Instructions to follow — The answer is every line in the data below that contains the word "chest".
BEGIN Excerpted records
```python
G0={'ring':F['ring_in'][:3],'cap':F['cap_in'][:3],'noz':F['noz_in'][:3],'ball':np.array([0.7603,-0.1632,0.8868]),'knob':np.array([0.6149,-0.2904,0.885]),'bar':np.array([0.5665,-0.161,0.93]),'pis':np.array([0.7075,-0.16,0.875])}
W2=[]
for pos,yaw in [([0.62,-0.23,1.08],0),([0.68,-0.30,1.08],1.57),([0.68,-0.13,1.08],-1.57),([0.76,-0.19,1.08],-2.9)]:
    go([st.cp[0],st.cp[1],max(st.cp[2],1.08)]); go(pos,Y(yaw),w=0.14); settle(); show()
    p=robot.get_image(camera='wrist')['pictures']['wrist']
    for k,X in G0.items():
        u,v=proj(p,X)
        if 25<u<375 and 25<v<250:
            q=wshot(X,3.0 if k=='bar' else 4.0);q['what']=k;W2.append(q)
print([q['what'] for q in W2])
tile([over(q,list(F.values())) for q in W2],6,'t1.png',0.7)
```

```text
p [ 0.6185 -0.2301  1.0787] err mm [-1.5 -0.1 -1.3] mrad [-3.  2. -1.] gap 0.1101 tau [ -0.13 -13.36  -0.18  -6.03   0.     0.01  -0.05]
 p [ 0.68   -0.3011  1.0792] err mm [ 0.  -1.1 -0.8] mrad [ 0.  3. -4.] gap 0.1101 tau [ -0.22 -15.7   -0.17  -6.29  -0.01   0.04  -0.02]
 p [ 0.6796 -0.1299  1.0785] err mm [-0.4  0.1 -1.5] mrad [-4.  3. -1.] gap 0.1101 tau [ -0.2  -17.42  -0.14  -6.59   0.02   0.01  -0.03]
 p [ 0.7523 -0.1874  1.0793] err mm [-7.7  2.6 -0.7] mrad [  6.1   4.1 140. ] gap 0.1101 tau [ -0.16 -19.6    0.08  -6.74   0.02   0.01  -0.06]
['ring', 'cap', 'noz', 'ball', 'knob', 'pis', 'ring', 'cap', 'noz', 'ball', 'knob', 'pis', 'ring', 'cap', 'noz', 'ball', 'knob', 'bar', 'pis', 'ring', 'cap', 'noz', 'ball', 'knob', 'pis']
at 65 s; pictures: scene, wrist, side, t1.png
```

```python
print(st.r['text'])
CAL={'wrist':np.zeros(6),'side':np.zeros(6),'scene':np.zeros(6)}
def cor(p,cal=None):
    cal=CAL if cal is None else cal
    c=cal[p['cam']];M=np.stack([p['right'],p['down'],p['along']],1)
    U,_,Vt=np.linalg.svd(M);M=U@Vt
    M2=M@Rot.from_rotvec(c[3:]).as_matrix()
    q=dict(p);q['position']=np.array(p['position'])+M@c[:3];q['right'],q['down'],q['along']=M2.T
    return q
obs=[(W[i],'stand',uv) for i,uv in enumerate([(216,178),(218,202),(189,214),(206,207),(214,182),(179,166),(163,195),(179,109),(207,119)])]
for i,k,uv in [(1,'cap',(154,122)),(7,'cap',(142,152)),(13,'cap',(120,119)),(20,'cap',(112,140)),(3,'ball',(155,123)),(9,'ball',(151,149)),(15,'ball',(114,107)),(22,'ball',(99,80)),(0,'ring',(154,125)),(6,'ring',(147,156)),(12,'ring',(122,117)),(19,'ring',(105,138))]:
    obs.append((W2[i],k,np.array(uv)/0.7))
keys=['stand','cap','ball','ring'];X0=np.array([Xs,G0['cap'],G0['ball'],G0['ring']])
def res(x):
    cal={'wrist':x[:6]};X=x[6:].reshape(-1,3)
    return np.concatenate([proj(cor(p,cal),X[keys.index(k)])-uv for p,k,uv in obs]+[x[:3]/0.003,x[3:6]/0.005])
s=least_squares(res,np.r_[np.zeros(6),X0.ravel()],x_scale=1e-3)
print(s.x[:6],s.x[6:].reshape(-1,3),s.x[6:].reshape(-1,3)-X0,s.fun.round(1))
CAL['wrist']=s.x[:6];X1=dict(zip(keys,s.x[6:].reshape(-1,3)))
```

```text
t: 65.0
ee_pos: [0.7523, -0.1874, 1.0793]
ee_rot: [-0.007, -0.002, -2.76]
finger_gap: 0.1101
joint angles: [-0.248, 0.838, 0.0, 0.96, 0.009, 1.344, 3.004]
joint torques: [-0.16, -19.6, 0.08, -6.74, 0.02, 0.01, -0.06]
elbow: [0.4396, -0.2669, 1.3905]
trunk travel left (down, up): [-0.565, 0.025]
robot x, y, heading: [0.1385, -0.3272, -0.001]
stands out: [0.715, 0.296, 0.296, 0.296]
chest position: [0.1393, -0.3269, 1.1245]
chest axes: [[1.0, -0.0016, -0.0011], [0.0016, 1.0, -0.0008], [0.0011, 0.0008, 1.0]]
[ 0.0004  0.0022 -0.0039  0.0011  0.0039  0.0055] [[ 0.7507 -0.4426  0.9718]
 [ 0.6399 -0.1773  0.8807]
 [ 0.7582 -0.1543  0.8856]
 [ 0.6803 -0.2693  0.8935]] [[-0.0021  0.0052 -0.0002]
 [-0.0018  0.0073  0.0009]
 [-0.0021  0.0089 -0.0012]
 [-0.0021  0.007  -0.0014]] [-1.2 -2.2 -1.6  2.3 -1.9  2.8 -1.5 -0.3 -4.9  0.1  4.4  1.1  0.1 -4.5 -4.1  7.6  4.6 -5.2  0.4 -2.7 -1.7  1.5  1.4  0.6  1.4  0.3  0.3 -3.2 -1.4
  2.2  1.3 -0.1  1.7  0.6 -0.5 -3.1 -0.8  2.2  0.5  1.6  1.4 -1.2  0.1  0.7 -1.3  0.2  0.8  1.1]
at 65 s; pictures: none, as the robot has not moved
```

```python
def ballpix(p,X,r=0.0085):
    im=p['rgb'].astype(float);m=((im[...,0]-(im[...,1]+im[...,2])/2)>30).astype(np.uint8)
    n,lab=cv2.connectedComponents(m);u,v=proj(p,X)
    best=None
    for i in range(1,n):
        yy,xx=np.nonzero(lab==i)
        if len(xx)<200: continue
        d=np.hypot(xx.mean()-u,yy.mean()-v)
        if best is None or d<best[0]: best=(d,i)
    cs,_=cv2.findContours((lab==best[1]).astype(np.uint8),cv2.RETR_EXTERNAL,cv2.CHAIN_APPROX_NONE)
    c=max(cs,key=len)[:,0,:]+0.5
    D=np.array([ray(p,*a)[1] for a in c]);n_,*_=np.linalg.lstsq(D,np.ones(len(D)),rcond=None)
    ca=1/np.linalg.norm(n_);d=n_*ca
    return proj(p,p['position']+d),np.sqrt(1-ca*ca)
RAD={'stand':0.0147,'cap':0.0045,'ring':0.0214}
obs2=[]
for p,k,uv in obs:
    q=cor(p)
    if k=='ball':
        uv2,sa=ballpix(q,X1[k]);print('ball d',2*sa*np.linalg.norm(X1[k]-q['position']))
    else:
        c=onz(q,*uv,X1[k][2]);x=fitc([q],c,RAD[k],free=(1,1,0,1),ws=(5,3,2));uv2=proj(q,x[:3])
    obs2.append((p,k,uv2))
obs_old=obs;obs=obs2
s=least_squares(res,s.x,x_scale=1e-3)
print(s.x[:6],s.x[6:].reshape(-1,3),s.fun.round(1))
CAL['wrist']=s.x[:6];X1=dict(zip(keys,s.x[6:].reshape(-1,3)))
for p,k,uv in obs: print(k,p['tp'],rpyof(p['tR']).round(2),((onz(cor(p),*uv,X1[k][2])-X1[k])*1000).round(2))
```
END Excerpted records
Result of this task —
chest position: [0.1393, -0.3269, 1.1245]
chest axes: [[1.0, -0.0016, -0.0011], [0.0016, 1.0, -0.0008], [0.0011, 0.0008, 1.0]]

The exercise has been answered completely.